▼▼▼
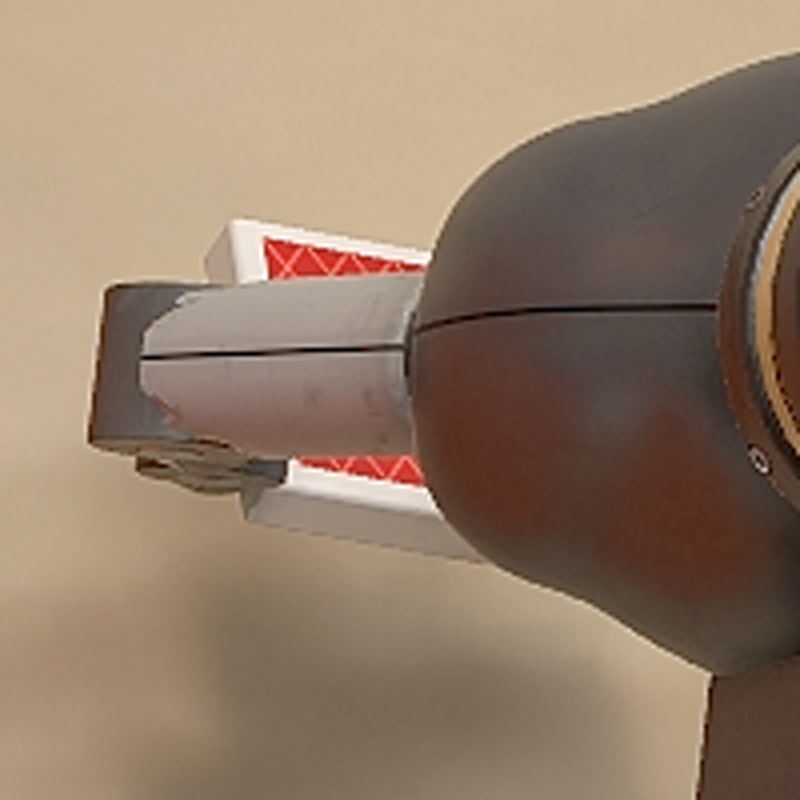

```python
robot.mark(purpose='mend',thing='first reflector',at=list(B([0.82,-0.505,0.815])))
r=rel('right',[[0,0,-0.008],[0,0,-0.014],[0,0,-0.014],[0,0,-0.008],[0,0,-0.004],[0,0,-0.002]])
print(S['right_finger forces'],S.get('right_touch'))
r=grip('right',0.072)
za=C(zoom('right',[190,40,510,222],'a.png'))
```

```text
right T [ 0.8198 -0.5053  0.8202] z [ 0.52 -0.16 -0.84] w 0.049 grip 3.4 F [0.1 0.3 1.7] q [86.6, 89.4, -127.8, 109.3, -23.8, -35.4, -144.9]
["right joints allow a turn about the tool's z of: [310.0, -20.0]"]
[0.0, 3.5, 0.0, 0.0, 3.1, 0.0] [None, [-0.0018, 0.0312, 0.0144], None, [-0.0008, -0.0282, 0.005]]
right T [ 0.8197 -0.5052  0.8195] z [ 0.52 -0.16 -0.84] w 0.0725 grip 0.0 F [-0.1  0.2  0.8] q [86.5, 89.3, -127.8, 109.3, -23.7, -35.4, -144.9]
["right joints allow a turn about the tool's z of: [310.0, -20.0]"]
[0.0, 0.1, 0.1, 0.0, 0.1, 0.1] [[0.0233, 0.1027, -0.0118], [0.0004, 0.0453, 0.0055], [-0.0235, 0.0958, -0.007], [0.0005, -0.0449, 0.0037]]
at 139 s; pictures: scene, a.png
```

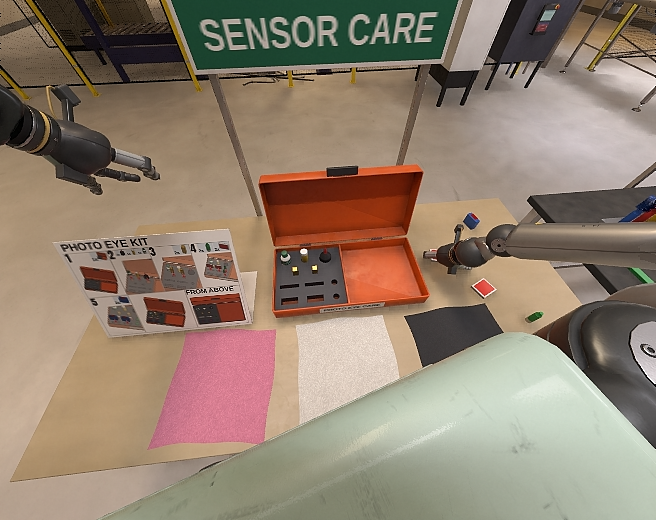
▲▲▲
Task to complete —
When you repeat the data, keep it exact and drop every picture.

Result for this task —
```python
robot.mark(purpose='mend',thing='first reflector',at=list(B([0.82,-0.505,0.815])))
r=rel('right',[[0,0,-0.008],[0,0,-0.014],[0,0,-0.014],[0,0,-0.008],[0,0,-0.004],[0,0,-0.002]])
print(S['right_finger forces'],S.get('right_touch'))
r=grip('right',0.072)
za=C(zoom('right',[190,40,510,222],'a.png'))
```

```text
right T [ 0.8198 -0.5053  0.8202] z [ 0.52 -0.16 -0.84] w 0.049 grip 3.4 F [0.1 0.3 1.7] q [86.6, 89.4, -127.8, 109.3, -23.8, -35.4, -144.9]
["right joints allow a turn about the tool's z of: [310.0, -20.0]"]
[0.0, 3.5, 0.0, 0.0, 3.1, 0.0] [None, [-0.0018, 0.0312, 0.0144], None, [-0.0008, -0.0282, 0.005]]
right T [ 0.8197 -0.5052  0.8195] z [ 0.52 -0.16 -0.84] w 0.0725 grip 0.0 F [-0.1  0.2  0.8] q [86.5, 89.3, -127.8, 109.3, -23.7, -35.4, -144.9]
["right joints allow a turn about the tool's z of: [310.0, -20.0]"]
[0.0, 0.1, 0.1, 0.0, 0.1, 0.1] [[0.0233, 0.1027, -0.0118], [0.0004, 0.0453, 0.0055], [-0.0235, 0.0958, -0.007], [0.0005, -0.0449, 0.0037]]
at 139 s; pictures: scene, a.png
```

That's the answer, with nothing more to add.